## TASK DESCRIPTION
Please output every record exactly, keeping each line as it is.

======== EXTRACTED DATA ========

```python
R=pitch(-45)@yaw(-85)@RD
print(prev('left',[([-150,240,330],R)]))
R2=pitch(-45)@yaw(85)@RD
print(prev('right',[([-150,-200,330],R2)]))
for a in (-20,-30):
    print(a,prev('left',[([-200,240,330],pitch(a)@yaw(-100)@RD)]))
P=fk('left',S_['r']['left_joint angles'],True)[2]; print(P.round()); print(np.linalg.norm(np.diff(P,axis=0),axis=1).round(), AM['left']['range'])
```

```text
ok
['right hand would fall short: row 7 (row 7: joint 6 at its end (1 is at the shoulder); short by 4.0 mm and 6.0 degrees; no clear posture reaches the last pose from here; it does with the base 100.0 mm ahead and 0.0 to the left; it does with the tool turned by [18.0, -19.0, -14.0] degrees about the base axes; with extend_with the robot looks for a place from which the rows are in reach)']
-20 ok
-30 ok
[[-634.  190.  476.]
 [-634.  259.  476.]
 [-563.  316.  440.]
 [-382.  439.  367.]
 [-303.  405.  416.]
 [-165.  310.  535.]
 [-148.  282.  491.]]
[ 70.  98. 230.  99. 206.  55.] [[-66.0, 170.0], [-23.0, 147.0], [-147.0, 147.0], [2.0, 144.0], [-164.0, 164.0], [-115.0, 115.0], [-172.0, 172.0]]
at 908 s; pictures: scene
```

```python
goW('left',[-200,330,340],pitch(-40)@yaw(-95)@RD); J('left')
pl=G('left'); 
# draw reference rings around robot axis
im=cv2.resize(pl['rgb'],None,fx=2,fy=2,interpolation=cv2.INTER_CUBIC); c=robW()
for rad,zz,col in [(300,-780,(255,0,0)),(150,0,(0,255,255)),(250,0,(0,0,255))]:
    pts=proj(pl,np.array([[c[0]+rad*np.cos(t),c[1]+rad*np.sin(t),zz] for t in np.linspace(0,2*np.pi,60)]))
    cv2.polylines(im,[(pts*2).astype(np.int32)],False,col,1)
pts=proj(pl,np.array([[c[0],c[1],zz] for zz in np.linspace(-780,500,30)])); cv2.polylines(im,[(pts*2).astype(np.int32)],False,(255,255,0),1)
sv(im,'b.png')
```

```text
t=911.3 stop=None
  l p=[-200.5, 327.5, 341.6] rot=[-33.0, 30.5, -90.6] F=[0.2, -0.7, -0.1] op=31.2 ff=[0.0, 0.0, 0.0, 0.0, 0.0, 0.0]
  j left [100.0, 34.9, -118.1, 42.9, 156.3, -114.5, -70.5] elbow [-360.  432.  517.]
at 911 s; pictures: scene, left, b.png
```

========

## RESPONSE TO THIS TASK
```python
R=pitch(-45)@yaw(-85)@RD
print(prev('left',[([-150,240,330],R)]))
R2=pitch(-45)@yaw(85)@RD
print(prev('right',[([-150,-200,330],R2)]))
for a in (-20,-30):
    print(a,prev('left',[([-200,240,330],pitch(a)@yaw(-100)@RD)]))
P=fk('left',S_['r']['left_joint angles'],True)[2]; print(P.round()); print(np.linalg.norm(np.diff(P,axis=0),axis=1).round(), AM['left']['range'])
```

```text
ok
['right hand would fall short: row 7 (row 7: joint 6 at its end (1 is at the shoulder); short by 4.0 mm and 6.0 degrees; no clear posture reaches the last pose from here; it does with the base 100.0 mm ahead and 0.0 to the left; it does with the tool turned by [18.0, -19.0, -14.0] degrees about the base axes; with extend_with the robot looks for a place from which the rows are in reach)']
-20 ok
-30 ok
[[-634.  190.  476.]
 [-634.  259.  476.]
 [-563.  316.  440.]
 [-382.  439.  367.]
 [-303.  405.  416.]
 [-165.  310.  535.]
 [-148.  282.  491.]]
[ 70.  98. 230.  99. 206.  55.] [[-66.0, 170.0], [-23.0, 147.0], [-147.0, 147.0], [2.0, 144.0], [-164.0, 164.0], [-115.0, 115.0], [-172.0, 172.0]]
at 908 s; pictures: scene
```

```python
goW('left',[-200,330,340],pitch(-40)@yaw(-95)@RD); J('left')
pl=G('left'); 
# draw reference rings around robot axis
im=cv2.resize(pl['rgb'],None,fx=2,fy=2,interpolation=cv2.INTER_CUBIC); c=robW()
for rad,zz,col in [(300,-780,(255,0,0)),(150,0,(0,255,255)),(250,0,(0,0,255))]:
    pts=proj(pl,np.array([[c[0]+rad*np.cos(t),c[1]+rad*np.sin(t),zz] for t in np.linspace(0,2*np.pi,60)]))
    cv2.polylines(im,[(pts*2).astype(np.int32)],False,col,1)
pts=proj(pl,np.array([[c[0],c[1],zz] for zz in np.linspace(-780,500,30)])); cv2.polylines(im,[(pts*2).astype(np.int32)],False,(255,255,0),1)
sv(im,'b.png')
```

```text
t=911.3 stop=None
  l p=[-200.5, 327.5, 341.6] rot=[-33.0, 30.5, -90.6] F=[0.2, -0.7, -0.1] op=31.2 ff=[0.0, 0.0, 0.0, 0.0, 0.0, 0.0]
  j left [100.0, 34.9, -118.1, 42.9, 156.3, -114.5, -70.5] elbow [-360.  432.  517.]
at 911 s; pictures: scene, left, b.png
```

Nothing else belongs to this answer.